In my recent post about humility, I observed that awareness of my eventual death helps me be less prideful and more humble. Shortly after completing that post, I read a quote in Andy Tix’s blog discussing another benefit of thinking about death. The quote was from Steve Jobs’ 2005 commencement address at Stanford University. Jobs said the following:
“Remembering that I’ll be dead soon is the most important tool I’ve ever encountered to help me make the big choices in life. Because almost everything – all external expectations, all pride, all fear of embarrassment or failure – these things just fall away in the face of death, leaving only what is truly important. Remembering that you are going to die is the best way I know to avoid the trap of thinking you have something to lose. You are already naked. There is no reason not to follow your heart.”
The point is a good one: the thought of our mortality renders many of our preoccupations meaningless or trivial. Jobs mentions being freed not only from pride but from a variety of other constraints. Anticipating death releases us from many of our fears—fears of what others may think, of our own discomfort or shame, of failure. It is a scalpel that cuts away what is unimportant.

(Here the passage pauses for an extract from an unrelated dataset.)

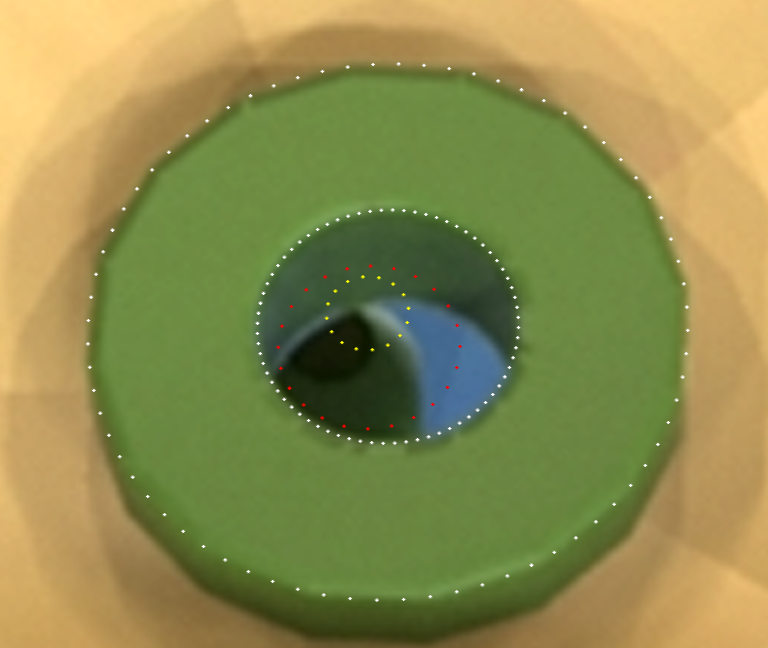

Jobs seems to have confidence that, once liberated from pride and fear, we’ll be able to discover what is truly important. Later in his Stanford speech, Jobs gave the following advice:
“Your time is limited, so don’t waste it living someone else’s life. Don’t be trapped by dogma which is living with the results of other people’s thinking. Don’t let the noise of others’ opinions drown out your own inner voice. And most important, have the courage to follow your heart and intuition. They somehow already know what you truly want to become. Everything else is secondary.”
Jobs seems to be saying that recognition of what is important comes from within us. Gestalt therapist Fritz Perls referred to this as the “wisdom of the organism.” Other humanistic psychologists have roughly the same understanding of our inner nature. Thus, Carl Rogers claimed that “There is in every organism, at whatever level, an underlying flow of movement toward constructive fulfillment of its inherent possibilities.” Abraham Maslow wrote, “If it [i.e. our inner nature] is permitted to guide our life, we grow healthy, fruitful, and happy.” Jobs seems to agree that we possess an inner compass that serves as a prescient guide to how we should live.
It’s easy to think of counter-instances—people who followed their heart and intuition into a state of ruin. The humanists might object that such individuals weren’t truly attending to their inner nature; there’s probably no way to determine whether such people were or weren’t. As for Steve Jobs, his heart always led him in a particular direction. Something about his nature repeatedly drove him to design innovative and user-friendly electronics. Malcolm Gladwell, writing in the New Yorker about Walter Isaacson’s biography of Jobs, suggests that Jobs’ gift was not as an inventor but as a tweaker—someone who took existing technology and refined it. The Macintosh,, the iPod, the iPhone, and the iPad were not original, but were improvements on products or concepts already in existence. Jobs’ passion for creating the perfect phone or computer is much appreciated by millions of Apple devotees.
It’s hard to know whether what Jobs did was truly important; those who look back on his contributions in fifty or a hundred years will be in a much better position than we are to assess that. He was certainly consistent in pursuing what he thought mattered in life, though. The tendency to devote himself to the minutia of products, fussing with them until he was satisfied, persisted into his final days. Gladwell, citing Isaacson’s account, reports that, as he was dying, Jobs repeatedly poured over the plans for Apple’s new headquarters building, changing the details again and again until they pleased him. Then, in the hospital for the final time and deeply sedated, he ripped off the oxygen mask that the pulmonologist put on his face, mumbling that it was poorly designed and he wouldn’t wear it. What mattered to Jobs was the well-designed and perfectly functional object, and he pursued it to the last.